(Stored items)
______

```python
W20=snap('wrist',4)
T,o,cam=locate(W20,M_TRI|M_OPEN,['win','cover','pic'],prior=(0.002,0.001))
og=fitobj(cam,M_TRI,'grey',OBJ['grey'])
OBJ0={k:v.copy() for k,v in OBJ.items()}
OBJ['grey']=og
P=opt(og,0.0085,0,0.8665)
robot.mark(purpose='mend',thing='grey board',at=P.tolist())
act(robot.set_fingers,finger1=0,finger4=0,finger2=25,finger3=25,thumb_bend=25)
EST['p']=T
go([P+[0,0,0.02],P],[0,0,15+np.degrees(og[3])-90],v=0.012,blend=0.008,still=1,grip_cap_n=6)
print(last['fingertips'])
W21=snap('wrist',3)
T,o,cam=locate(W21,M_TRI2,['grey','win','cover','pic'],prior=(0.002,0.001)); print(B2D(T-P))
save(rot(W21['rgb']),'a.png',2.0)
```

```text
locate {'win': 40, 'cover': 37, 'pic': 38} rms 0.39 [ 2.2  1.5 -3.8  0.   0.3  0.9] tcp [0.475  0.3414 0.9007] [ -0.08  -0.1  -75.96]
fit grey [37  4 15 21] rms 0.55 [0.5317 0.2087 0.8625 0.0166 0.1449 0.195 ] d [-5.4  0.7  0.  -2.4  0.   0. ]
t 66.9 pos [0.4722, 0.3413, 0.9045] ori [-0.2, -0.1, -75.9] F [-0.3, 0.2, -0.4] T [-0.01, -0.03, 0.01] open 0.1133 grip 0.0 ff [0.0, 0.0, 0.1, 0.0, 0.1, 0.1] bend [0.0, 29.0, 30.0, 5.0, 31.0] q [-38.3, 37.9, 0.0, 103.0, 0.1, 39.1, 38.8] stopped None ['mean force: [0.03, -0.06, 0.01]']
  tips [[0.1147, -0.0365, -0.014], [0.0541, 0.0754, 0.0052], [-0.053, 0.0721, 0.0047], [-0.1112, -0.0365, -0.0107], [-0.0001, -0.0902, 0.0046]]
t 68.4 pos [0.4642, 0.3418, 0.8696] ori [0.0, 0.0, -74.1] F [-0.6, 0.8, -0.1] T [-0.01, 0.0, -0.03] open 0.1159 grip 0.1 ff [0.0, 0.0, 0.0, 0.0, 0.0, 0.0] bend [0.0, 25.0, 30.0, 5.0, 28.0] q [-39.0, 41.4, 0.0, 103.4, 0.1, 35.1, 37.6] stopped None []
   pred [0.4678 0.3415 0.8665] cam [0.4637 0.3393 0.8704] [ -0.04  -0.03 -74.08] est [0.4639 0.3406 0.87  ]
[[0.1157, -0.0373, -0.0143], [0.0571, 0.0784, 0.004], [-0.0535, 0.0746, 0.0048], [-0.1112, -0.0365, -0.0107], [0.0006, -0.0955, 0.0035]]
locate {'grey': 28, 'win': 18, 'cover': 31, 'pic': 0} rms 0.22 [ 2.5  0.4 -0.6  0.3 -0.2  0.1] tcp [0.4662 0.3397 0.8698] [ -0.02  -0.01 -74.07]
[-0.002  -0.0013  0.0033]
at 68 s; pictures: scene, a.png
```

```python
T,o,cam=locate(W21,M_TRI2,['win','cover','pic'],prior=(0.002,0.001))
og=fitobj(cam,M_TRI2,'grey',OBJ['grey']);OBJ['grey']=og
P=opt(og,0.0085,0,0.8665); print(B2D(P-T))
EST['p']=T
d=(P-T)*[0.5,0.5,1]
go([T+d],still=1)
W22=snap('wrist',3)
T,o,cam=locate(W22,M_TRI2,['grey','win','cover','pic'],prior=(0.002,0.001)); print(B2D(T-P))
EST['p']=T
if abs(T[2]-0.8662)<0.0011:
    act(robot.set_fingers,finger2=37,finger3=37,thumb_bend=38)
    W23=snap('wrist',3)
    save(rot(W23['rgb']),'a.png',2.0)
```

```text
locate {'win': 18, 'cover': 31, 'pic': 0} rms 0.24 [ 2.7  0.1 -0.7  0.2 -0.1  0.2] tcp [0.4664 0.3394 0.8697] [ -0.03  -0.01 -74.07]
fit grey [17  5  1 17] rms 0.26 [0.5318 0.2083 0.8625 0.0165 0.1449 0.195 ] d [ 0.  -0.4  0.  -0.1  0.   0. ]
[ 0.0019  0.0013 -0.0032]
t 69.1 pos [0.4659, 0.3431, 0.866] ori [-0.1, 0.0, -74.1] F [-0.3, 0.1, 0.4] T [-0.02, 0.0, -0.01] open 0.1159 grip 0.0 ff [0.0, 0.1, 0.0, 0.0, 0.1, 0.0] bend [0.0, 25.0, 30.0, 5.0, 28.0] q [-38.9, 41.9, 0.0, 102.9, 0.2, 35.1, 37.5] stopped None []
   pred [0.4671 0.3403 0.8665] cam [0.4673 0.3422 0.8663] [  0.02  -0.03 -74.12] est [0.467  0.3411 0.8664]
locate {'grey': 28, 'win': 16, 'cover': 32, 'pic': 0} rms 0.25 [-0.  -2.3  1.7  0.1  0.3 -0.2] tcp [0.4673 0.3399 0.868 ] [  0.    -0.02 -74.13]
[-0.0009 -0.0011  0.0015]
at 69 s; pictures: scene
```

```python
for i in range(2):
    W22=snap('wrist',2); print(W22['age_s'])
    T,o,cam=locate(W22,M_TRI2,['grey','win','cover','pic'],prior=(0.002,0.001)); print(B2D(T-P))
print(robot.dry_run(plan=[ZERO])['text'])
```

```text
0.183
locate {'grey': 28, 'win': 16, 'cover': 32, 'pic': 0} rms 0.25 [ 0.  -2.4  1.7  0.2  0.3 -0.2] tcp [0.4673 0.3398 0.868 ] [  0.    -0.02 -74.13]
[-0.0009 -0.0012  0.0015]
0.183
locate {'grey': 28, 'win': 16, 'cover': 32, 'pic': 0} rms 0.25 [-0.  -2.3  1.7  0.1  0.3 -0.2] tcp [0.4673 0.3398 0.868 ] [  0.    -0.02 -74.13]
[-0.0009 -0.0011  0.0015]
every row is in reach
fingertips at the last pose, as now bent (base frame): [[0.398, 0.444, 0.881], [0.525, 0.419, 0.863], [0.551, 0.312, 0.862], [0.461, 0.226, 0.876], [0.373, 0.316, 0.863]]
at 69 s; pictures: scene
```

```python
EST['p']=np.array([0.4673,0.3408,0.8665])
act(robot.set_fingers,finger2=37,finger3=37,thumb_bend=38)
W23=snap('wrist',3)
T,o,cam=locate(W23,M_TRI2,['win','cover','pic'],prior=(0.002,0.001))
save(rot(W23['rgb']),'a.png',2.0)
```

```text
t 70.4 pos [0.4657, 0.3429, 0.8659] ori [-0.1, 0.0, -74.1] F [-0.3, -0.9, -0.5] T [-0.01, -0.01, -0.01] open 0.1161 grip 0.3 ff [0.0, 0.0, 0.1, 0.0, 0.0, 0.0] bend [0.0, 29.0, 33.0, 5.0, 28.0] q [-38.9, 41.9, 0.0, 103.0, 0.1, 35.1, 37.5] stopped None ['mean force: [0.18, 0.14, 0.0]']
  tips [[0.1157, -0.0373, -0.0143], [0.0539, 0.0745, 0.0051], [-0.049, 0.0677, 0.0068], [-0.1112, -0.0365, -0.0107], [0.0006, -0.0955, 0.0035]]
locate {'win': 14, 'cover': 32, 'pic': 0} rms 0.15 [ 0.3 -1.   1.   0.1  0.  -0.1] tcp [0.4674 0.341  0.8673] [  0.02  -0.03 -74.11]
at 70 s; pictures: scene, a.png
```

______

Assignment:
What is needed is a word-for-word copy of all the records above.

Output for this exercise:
```python
W20=snap('wrist',4)
T,o,cam=locate(W20,M_TRI|M_OPEN,['win','cover','pic'],prior=(0.002,0.001))
og=fitobj(cam,M_TRI,'grey',OBJ['grey'])
OBJ0={k:v.copy() for k,v in OBJ.items()}
OBJ['grey']=og
P=opt(og,0.0085,0,0.8665)
robot.mark(purpose='mend',thing='grey board',at=P.tolist())
act(robot.set_fingers,finger1=0,finger4=0,finger2=25,finger3=25,thumb_bend=25)
EST['p']=T
go([P+[0,0,0.02],P],[0,0,15+np.degrees(og[3])-90],v=0.012,blend=0.008,still=1,grip_cap_n=6)
print(last['fingertips'])
W21=snap('wrist',3)
T,o,cam=locate(W21,M_TRI2,['grey','win','cover','pic'],prior=(0.002,0.001)); print(B2D(T-P))
save(rot(W21['rgb']),'a.png',2.0)
```

```text
locate {'win': 40, 'cover': 37, 'pic': 38} rms 0.39 [ 2.2  1.5 -3.8  0.   0.3  0.9] tcp [0.475  0.3414 0.9007] [ -0.08  -0.1  -75.96]
fit grey [37  4 15 21] rms 0.55 [0.5317 0.2087 0.8625 0.0166 0.1449 0.195 ] d [-5.4  0.7  0.  -2.4  0.   0. ]
t 66.9 pos [0.4722, 0.3413, 0.9045] ori [-0.2, -0.1, -75.9] F [-0.3, 0.2, -0.4] T [-0.01, -0.03, 0.01] open 0.1133 grip 0.0 ff [0.0, 0.0, 0.1, 0.0, 0.1, 0.1] bend [0.0, 29.0, 30.0, 5.0, 31.0] q [-38.3, 37.9, 0.0, 103.0, 0.1, 39.1, 38.8] stopped None ['mean force: [0.03, -0.06, 0.01]']
  tips [[0.1147, -0.0365, -0.014], [0.0541, 0.0754, 0.0052], [-0.053, 0.0721, 0.0047], [-0.1112, -0.0365, -0.0107], [-0.0001, -0.0902, 0.0046]]
t 68.4 pos [0.4642, 0.3418, 0.8696] ori [0.0, 0.0, -74.1] F [-0.6, 0.8, -0.1] T [-0.01, 0.0, -0.03] open 0.1159 grip 0.1 ff [0.0, 0.0, 0.0, 0.0, 0.0, 0.0] bend [0.0, 25.0, 30.0, 5.0, 28.0] q [-39.0, 41.4, 0.0, 103.4, 0.1, 35.1, 37.6] stopped None []
   pred [0.4678 0.3415 0.8665] cam [0.4637 0.3393 0.8704] [ -0.04  -0.03 -74.08] est [0.4639 0.3406 0.87  ]
[[0.1157, -0.0373, -0.0143], [0.0571, 0.0784, 0.004], [-0.0535, 0.0746, 0.0048], [-0.1112, -0.0365, -0.0107], [0.0006, -0.0955, 0.0035]]
locate {'grey': 28, 'win': 18, 'cover': 31, 'pic': 0} rms 0.22 [ 2.5  0.4 -0.6  0.3 -0.2  0.1] tcp [0.4662 0.3397 0.8698] [ -0.02  -0.01 -74.07]
[-0.002  -0.0013  0.0033]
at 68 s; pictures: scene, a.png
```

```python
T,o,cam=locate(W21,M_TRI2,['win','cover','pic'],prior=(0.002,0.001))
og=fitobj(cam,M_TRI2,'grey',OBJ['grey']);OBJ['grey']=og
P=opt(og,0.0085,0,0.8665); print(B2D(P-T))
EST['p']=T
d=(P-T)*[0.5,0.5,1]
go([T+d],still=1)
W22=snap('wrist',3)
T,o,cam=locate(W22,M_TRI2,['grey','win','cover','pic'],prior=(0.002,0.001)); print(B2D(T-P))
EST['p']=T
if abs(T[2]-0.8662)<0.0011:
    act(robot.set_fingers,finger2=37,finger3=37,thumb_bend=38)
    W23=snap('wrist',3)
    save(rot(W23['rgb']),'a.png',2.0)
```

```text
locate {'win': 18, 'cover': 31, 'pic': 0} rms 0.24 [ 2.7  0.1 -0.7  0.2 -0.1  0.2] tcp [0.4664 0.3394 0.8697] [ -0.03  -0.01 -74.07]
fit grey [17  5  1 17] rms 0.26 [0.5318 0.2083 0.8625 0.0165 0.1449 0.195 ] d [ 0.  -0.4  0.  -0.1  0.   0. ]
[ 0.0019  0.0013 -0.0032]
t 69.1 pos [0.4659, 0.3431, 0.866] ori [-0.1, 0.0, -74.1] F [-0.3, 0.1, 0.4] T [-0.02, 0.0, -0.01] open 0.1159 grip 0.0 ff [0.0, 0.1, 0.0, 0.0, 0.1, 0.0] bend [0.0, 25.0, 30.0, 5.0, 28.0] q [-38.9, 41.9, 0.0, 102.9, 0.2, 35.1, 37.5] stopped None []
   pred [0.4671 0.3403 0.8665] cam [0.4673 0.3422 0.8663] [  0.02  -0.03 -74.12] est [0.467  0.3411 0.8664]
locate {'grey': 28, 'win': 16, 'cover': 32, 'pic': 0} rms 0.25 [-0.  -2.3  1.7  0.1  0.3 -0.2] tcp [0.4673 0.3399 0.868 ] [  0.    -0.02 -74.13]
[-0.0009 -0.0011  0.0015]
at 69 s; pictures: scene
```

```python
for i in range(2):
    W22=snap('wrist',2); print(W22['age_s'])
    T,o,cam=locate(W22,M_TRI2,['grey','win','cover','pic'],prior=(0.002,0.001)); print(B2D(T-P))
print(robot.dry_run(plan=[ZERO])['text'])
```

```text
0.183
locate {'grey': 28, 'win': 16, 'cover': 32, 'pic': 0} rms 0.25 [ 0.  -2.4  1.7  0.2  0.3 -0.2] tcp [0.4673 0.3398 0.868 ] [  0.    -0.02 -74.13]
[-0.0009 -0.0012  0.0015]
0.183
locate {'grey': 28, 'win': 16, 'cover': 32, 'pic': 0} rms 0.25 [-0.  -2.3  1.7  0.1  0.3 -0.2] tcp [0.4673 0.3398 0.868 ] [  0.    -0.02 -74.13]
[-0.0009 -0.0011  0.0015]
every row is in reach
fingertips at the last pose, as now bent (base frame): [[0.398, 0.444, 0.881], [0.525, 0.419, 0.863], [0.551, 0.312, 0.862], [0.461, 0.226, 0.876], [0.373, 0.316, 0.863]]
at 69 s; pictures: scene
```

```python
EST['p']=np.array([0.4673,0.3408,0.8665])
act(robot.set_fingers,finger2=37,finger3=37,thumb_bend=38)
W23=snap('wrist',3)
T,o,cam=locate(W23,M_TRI2,['win','cover','pic'],prior=(0.002,0.001))
save(rot(W23['rgb']),'a.png',2.0)
```

```text
t 70.4 pos [0.4657, 0.3429, 0.8659] ori [-0.1, 0.0, -74.1] F [-0.3, -0.9, -0.5] T [-0.01, -0.01, -0.01] open 0.1161 grip 0.3 ff [0.0, 0.0, 0.1, 0.0, 0.0, 0.0] bend [0.0, 29.0, 33.0, 5.0, 28.0] q [-38.9, 41.9, 0.0, 103.0, 0.1, 35.1, 37.5] stopped None ['mean force: [0.18, 0.14, 0.0]']
  tips [[0.1157, -0.0373, -0.0143], [0.0539, 0.0745, 0.0051], [-0.049, 0.0677, 0.0068], [-0.1112, -0.0365, -0.0107], [0.0006, -0.0955, 0.0035]]
locate {'win': 14, 'cover': 32, 'pic': 0} rms 0.15 [ 0.3 -1.   1.   0.1  0.  -0.1] tcp [0.4674 0.341  0.8673] [  0.02  -0.03 -74.11]
at 70 s; pictures: scene, a.png
```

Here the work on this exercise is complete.